Most debate in the philosophy of social science still works on the assumption that there are two basic options: positivism or some form of interpretivism. However, as we have seen (Chapter 4), there are alternative, non-empiricist views of the natural sciences, and there are also significant limitations to even a critical form of interpretivism, such as that offered by Habermas.

In this chapter we will be exploring some of the ways of thinking about the social sciences made possible by an account of the natural sciences which is anti-positivist, but still ‘realist’.

Although the implications of this ‘critical realist' approach for the conduct of the human sciences remain controversial, it has proved very fruitful in stimulating a new research agenda in a number of human sciences and interdisciplinary fields.
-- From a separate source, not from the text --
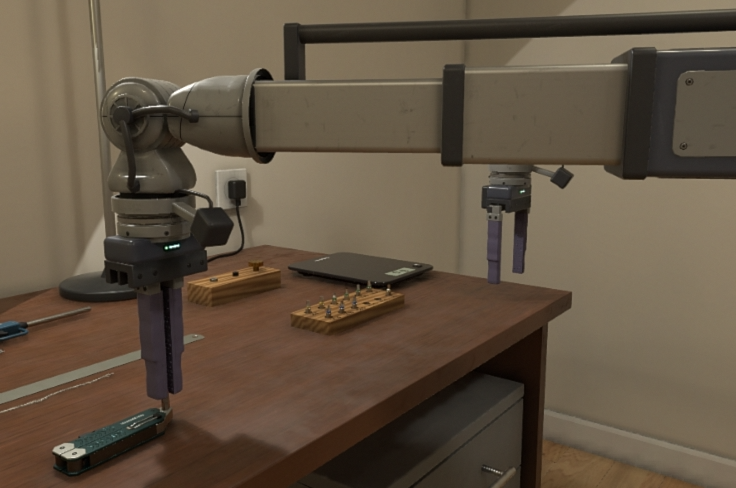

The approach was pioneered by a number of writers in the UK during the 1970s. Rom Harres realist philosophy of the natural sciences was influential (Harre 1970, 1972, 1986; Harre and Madden 1975), as was the work of Mary Hesse on models and metaphors in scientific thinking (Hesse 1966). Roy Bhaskars Realist Theory of Science first appeared in 1975, while attempts to develop new ways of understanding the social sciences in realist terms included Russell Keat (1971), Keat and John Urry (1975), Ted Benton (1977, 2015) and Roy Bhaskar (1979, 1998). The work of Roy Bhaskar has provided the most systematically developed and influential version of the approach, especially in its account of the natural sciences. The implications of this for the social sciences are subject to more disagreement among critical realists, and we will attempt to convey something of the issues which remain unresolved. However, Bhaskars more recent development of an ambitious ‘dialectical’ philosophy and engagement with Eastern philosophies take us beyond the scope of this introductory book.
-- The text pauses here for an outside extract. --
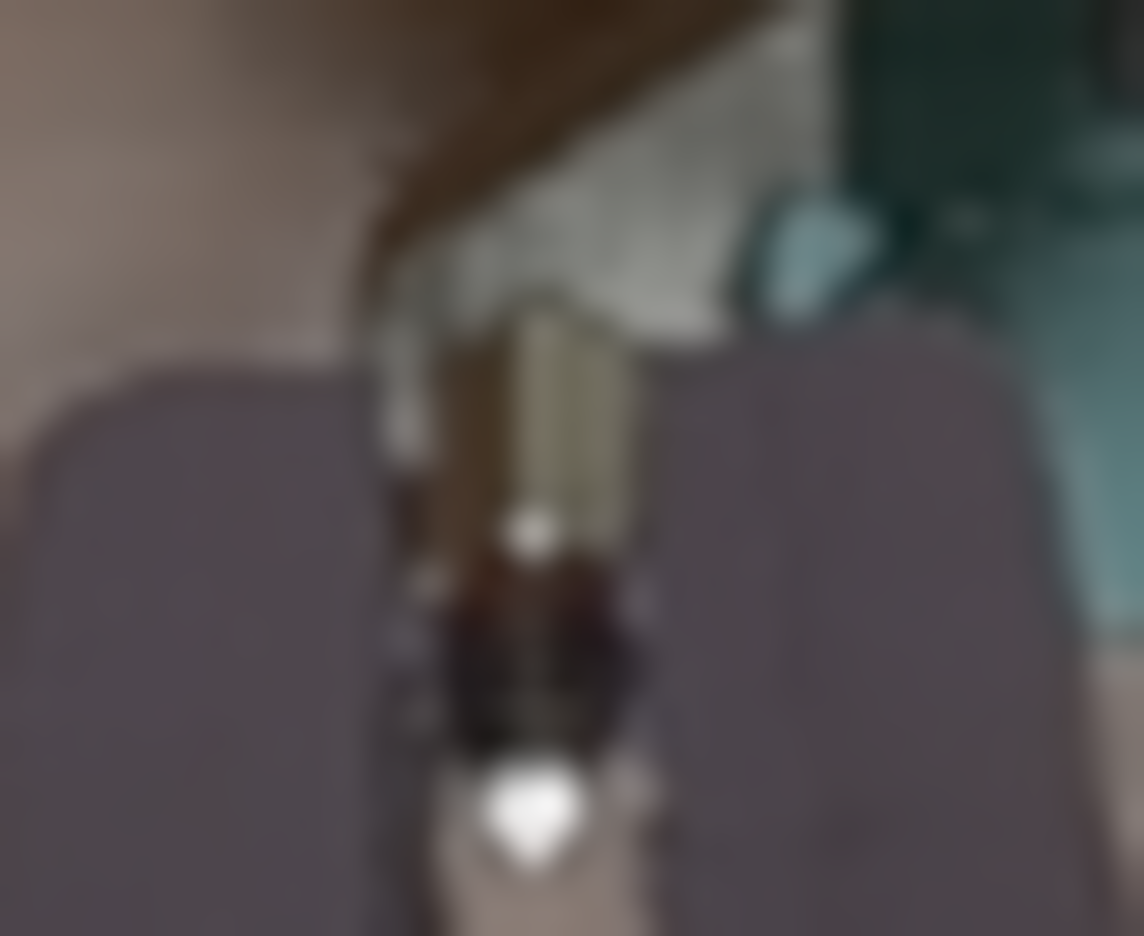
So, what is ‘realism’, and what is ‘critical’ about this version of it? In non-technical contexts of everyday life people often claim to be ‘realistic’, commonly meaning that they don’t have very high expectations of themselves, or of some activity they are about to engage in. The word often expresses a resigned and world-weary acceptance that the way things are can’t be expected to live up to our hopes and desires. (Something of this was evident in the shift to an approach called ‘New Realism’ in the UK trade union movement. This followed massive defeats in the 1980s, and signalled a new attitude of collaboration and compromise with the employers.) However, the term also comes into play in some art forms - the novel, painting, sculpture and drama especially. Here, realism often signals a contrast with fantasy, escapism, imagination, or generally non-representational forms of expression. In these contexts, adopting a ‘realist’ mode of expression may be motivated by quite the opposite of resigned acceptance. The school of British Victorian painters known as the ‘Social Realists’, for example, used detailed representational forms to bring home to the middle classes the suffering associated with poverty, unemployment and ill-health among the working classes of the period.
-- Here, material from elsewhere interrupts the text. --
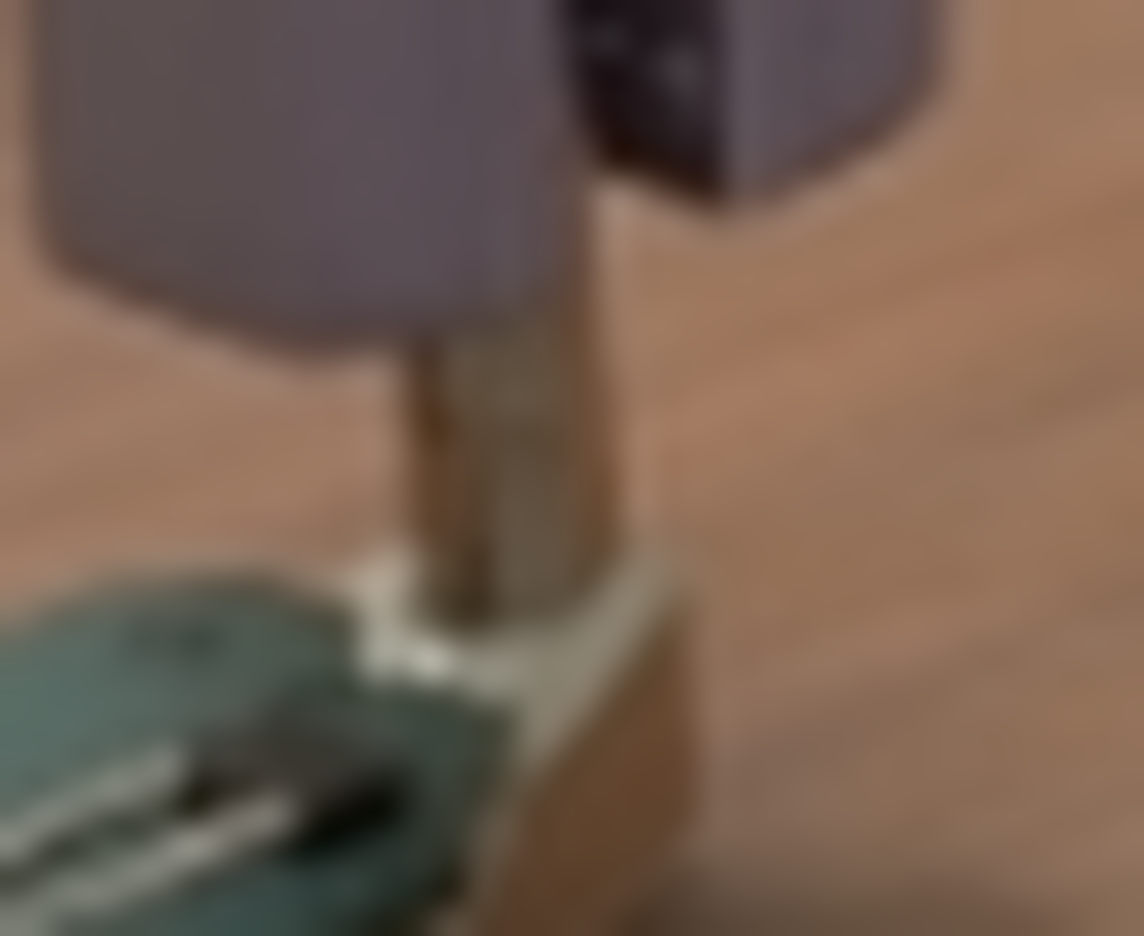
Critical realism takes something from both these uses of the term ‘realism’, but it also differs from them in important ways. It takes from the ‘resigned acceptance’ usage the latter’s clear recognition of the existence of an external world, independent of, and often defying, our desires of it and attempts to understand and change it. However, as the adjective ‘critical’ might suggest, critical realists tend to share the social realists’ commitment to changing unsatisfactory or oppressive realities. In this respect, at least, they inherit the Enlightenment’s optimistic view of the role of knowledge in human self­emancipation.

So, realists in the theory of knowledge are committed to the existence of a real world, which exists and acts independently of our knowledge or beliefs about it.

However, they hold that this external world is in principle knowable, and to some (discoverable) extent open to being changed on the basis of such knowledge as we are able to achieve. Sometimes this view is caricatured by its opponents as claiming an absolutely certain, one-to-one correspondence between existing belief and the supposed reality of which it is the knowledge. It seems unlikely that there are, in fact, any ‘realists’ of whom this is true, but it certainly does not apply to critical realists.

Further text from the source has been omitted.